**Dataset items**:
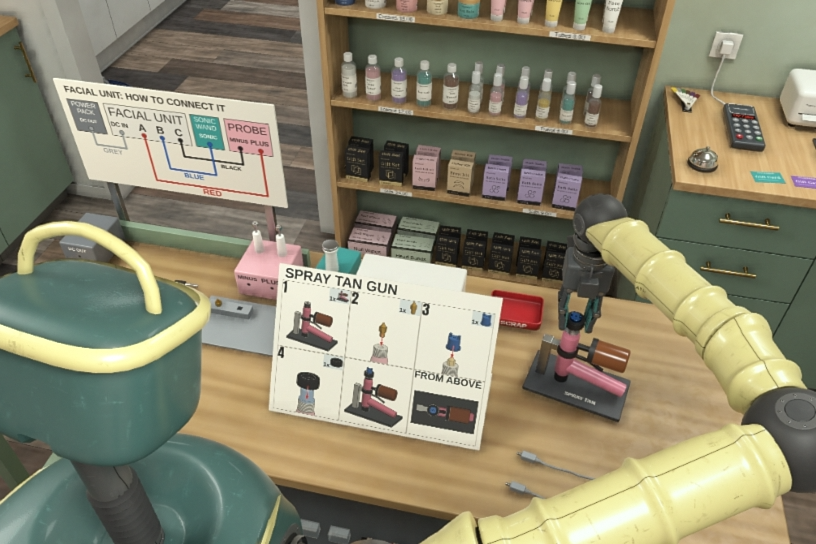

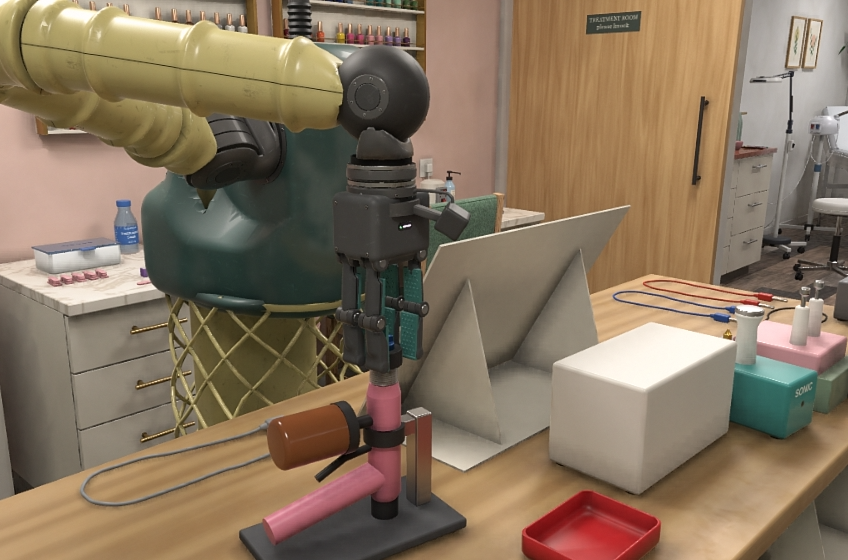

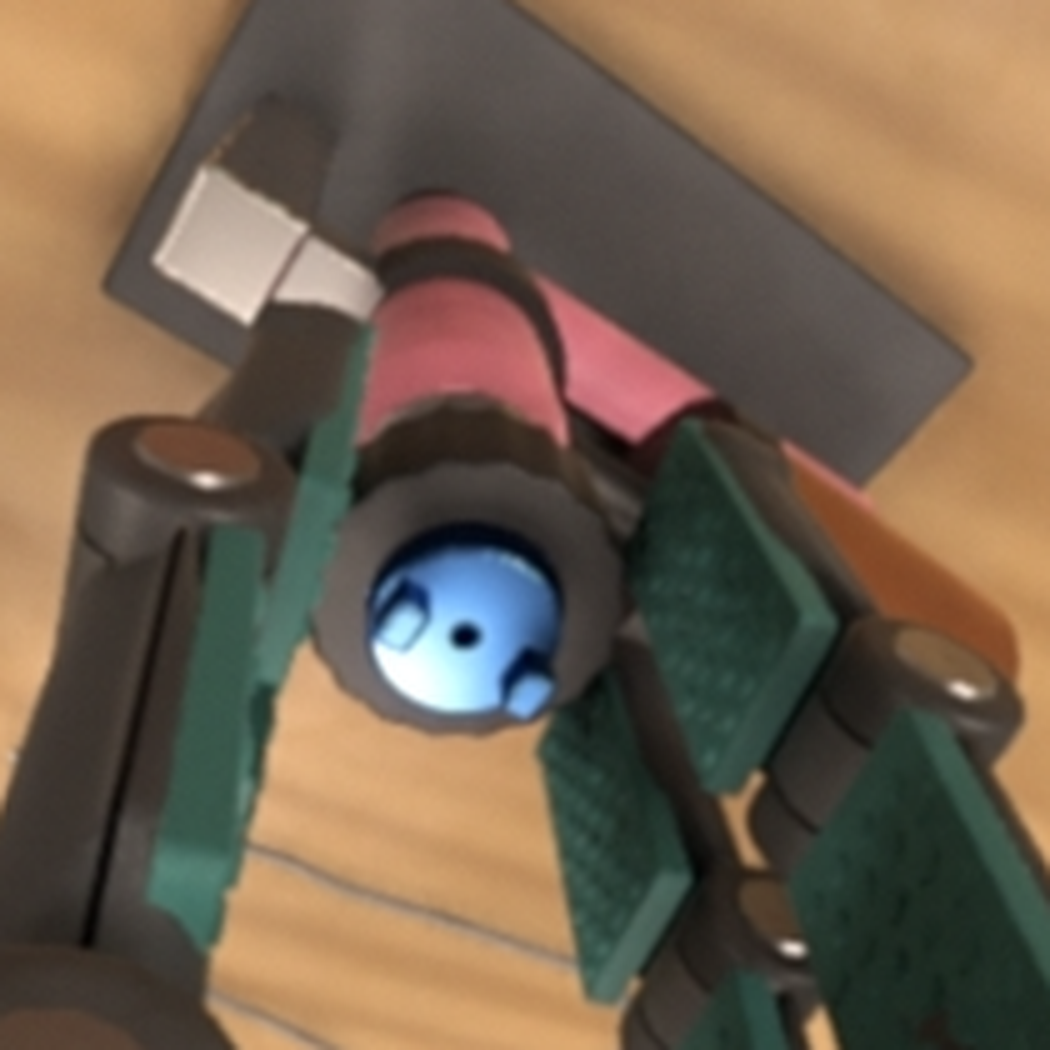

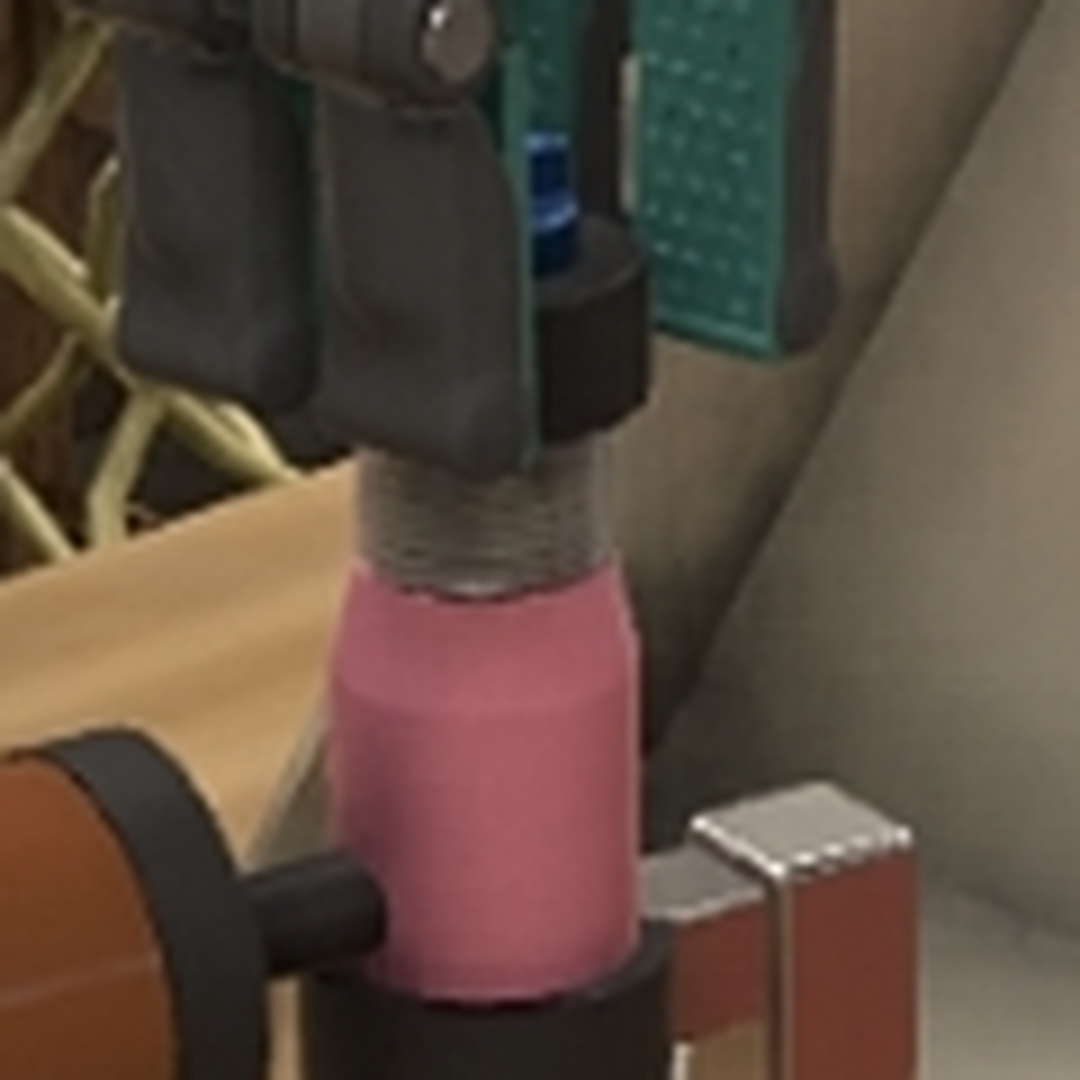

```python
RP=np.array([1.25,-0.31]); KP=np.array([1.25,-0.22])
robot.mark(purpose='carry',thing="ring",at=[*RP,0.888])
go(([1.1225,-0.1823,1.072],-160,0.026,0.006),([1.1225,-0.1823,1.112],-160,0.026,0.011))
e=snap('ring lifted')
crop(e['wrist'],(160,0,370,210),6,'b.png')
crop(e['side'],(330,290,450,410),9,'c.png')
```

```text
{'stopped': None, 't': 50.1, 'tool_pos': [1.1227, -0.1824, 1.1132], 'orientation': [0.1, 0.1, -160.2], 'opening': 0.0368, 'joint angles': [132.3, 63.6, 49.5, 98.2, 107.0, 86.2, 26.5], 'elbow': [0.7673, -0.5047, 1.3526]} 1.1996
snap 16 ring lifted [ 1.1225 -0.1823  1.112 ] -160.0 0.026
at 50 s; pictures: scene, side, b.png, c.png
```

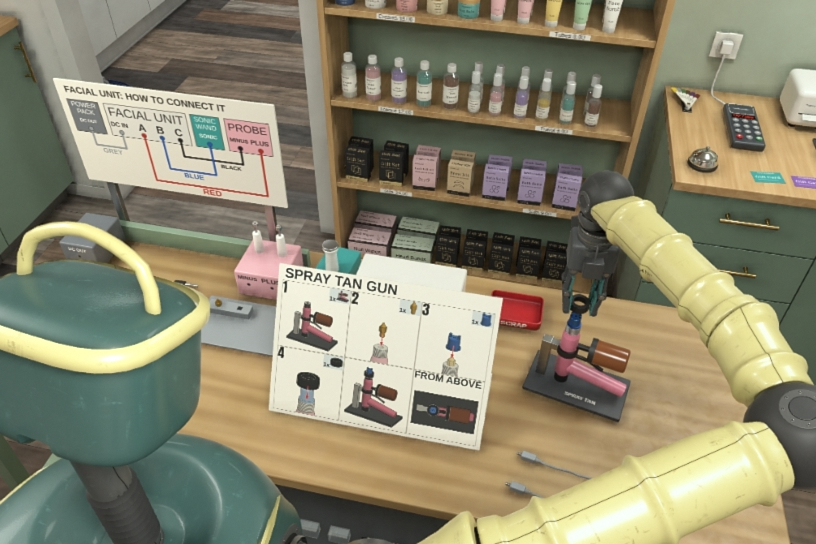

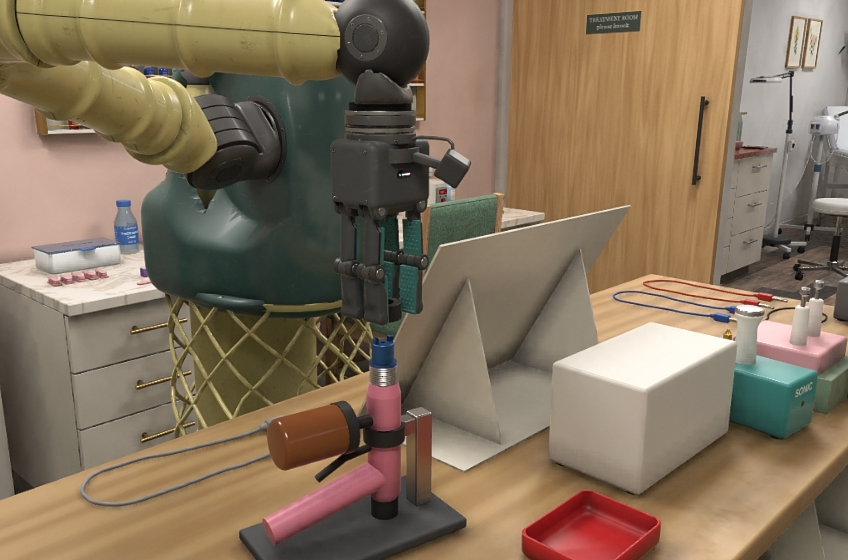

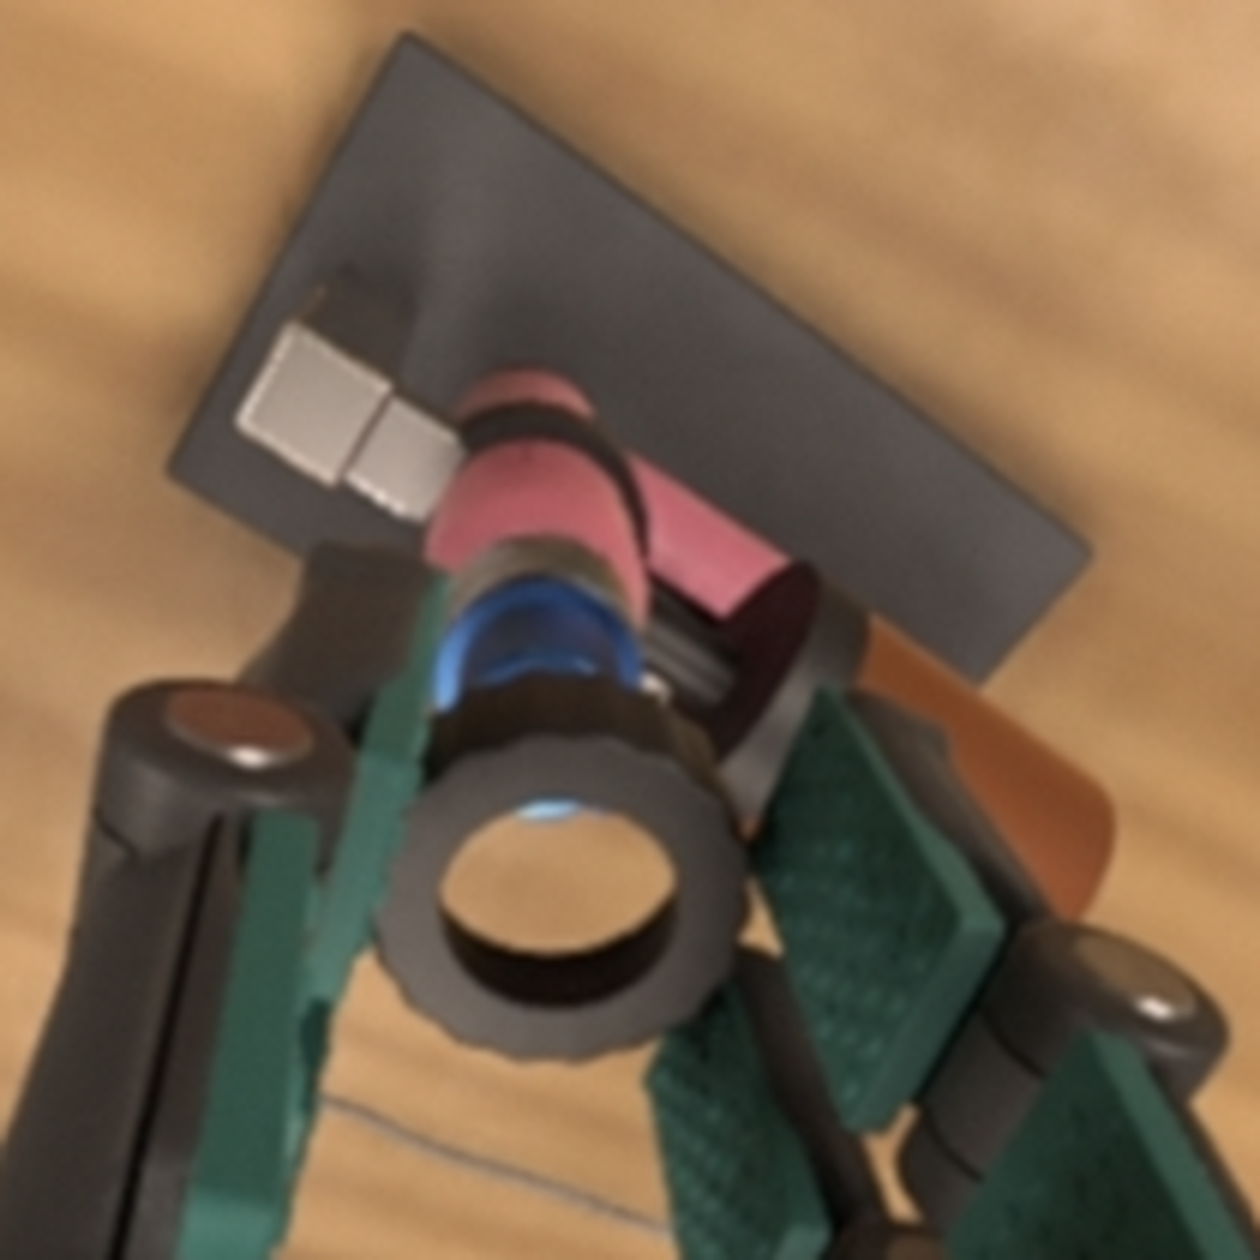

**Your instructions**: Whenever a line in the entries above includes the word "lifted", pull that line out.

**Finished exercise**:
e=snap('ring lifted')
snap 16 ring lifted [ 1.1225 -0.1823  1.112 ] -160.0 0.026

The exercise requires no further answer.